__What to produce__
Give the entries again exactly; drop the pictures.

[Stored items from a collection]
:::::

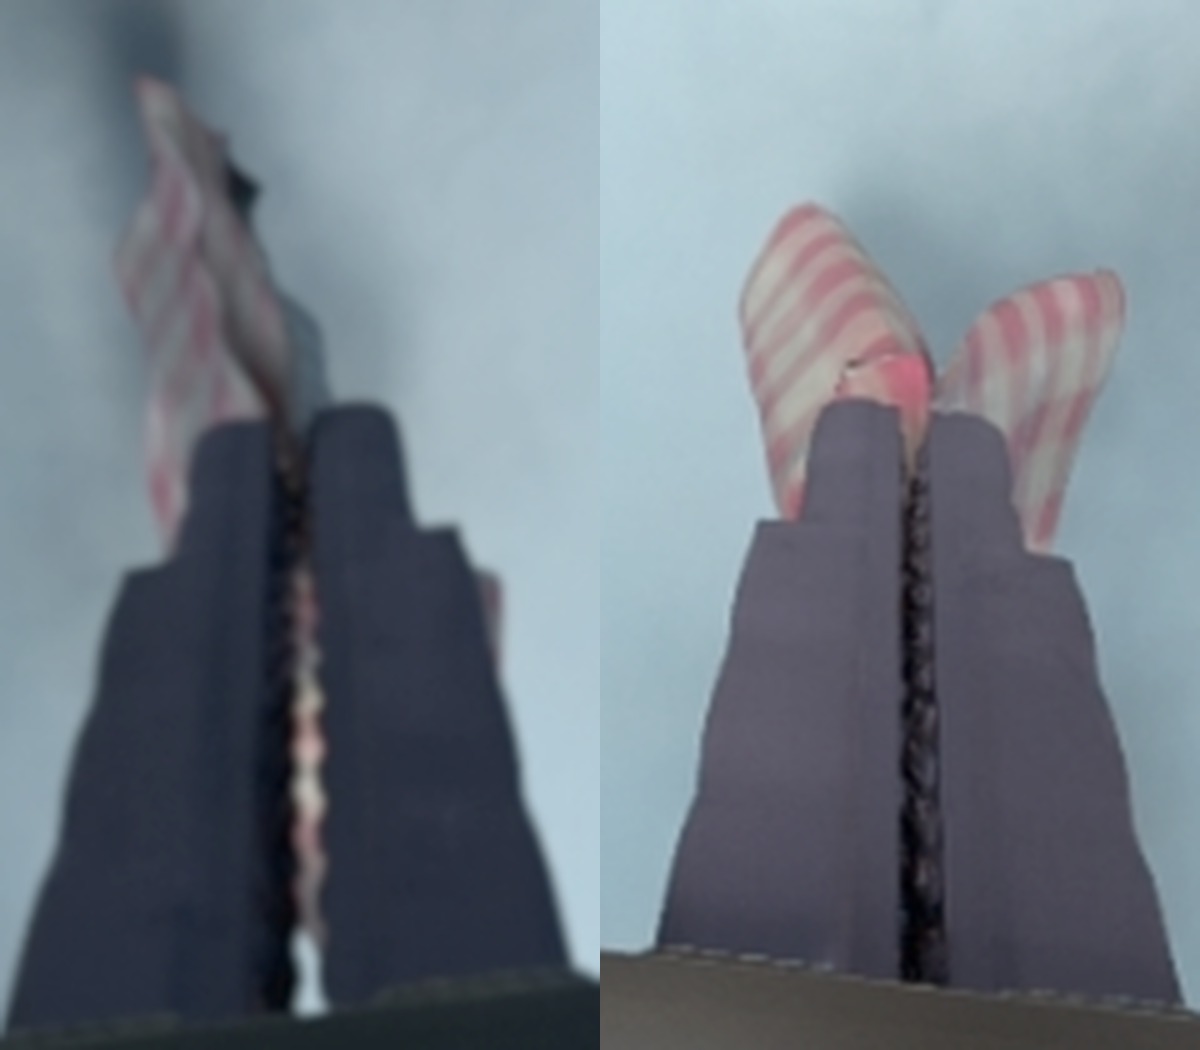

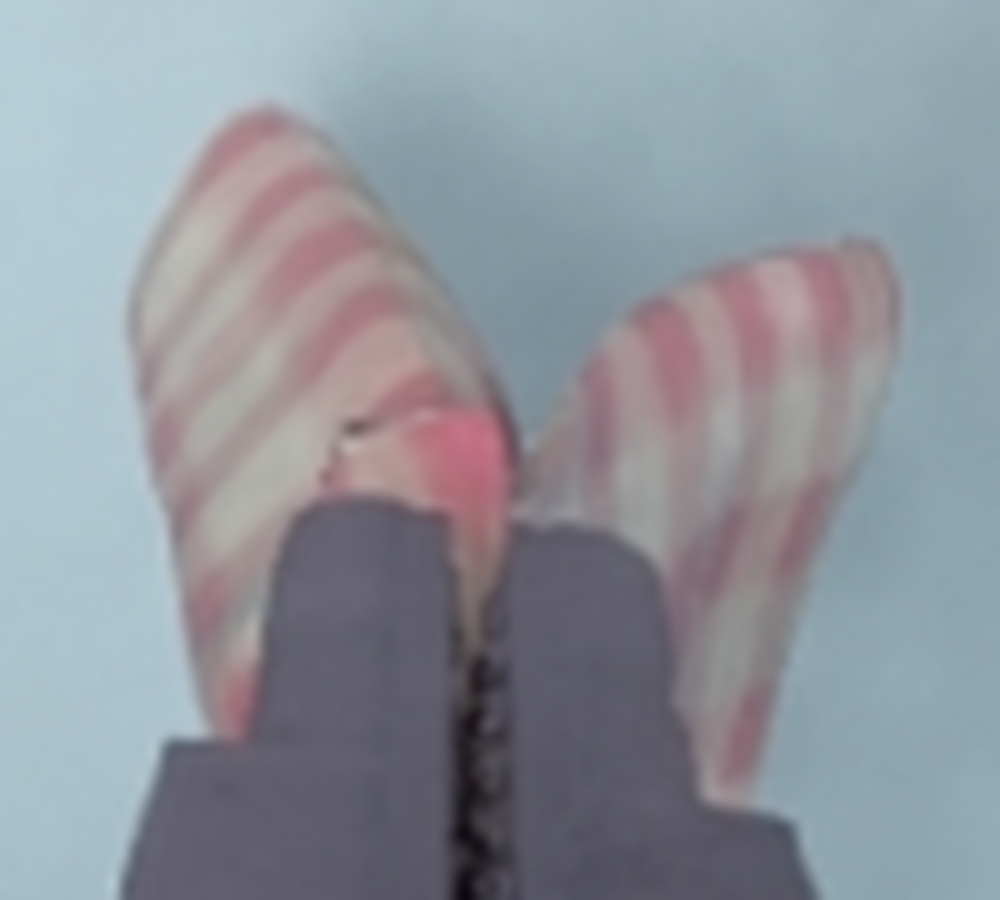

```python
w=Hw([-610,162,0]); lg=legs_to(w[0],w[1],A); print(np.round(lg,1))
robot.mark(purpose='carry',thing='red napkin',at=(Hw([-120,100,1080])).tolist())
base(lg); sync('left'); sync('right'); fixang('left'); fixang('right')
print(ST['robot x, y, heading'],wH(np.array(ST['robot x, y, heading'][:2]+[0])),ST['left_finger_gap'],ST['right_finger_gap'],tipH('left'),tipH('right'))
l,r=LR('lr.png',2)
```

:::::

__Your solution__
```python
w=Hw([-610,162,0]); lg=legs_to(w[0],w[1],A); print(np.round(lg,1))
robot.mark(purpose='carry',thing='red napkin',at=(Hw([-120,100,1080])).tolist())
base(lg); sync('left'); sync('right'); fixang('left'); fixang('right')
print(ST['robot x, y, heading'],wH(np.array(ST['robot x, y, heading'][:2]+[0])),ST['left_finger_gap'],ST['right_finger_gap'],tipH('left'),tipH('right'))
l,r=LR('lr.png',2)
```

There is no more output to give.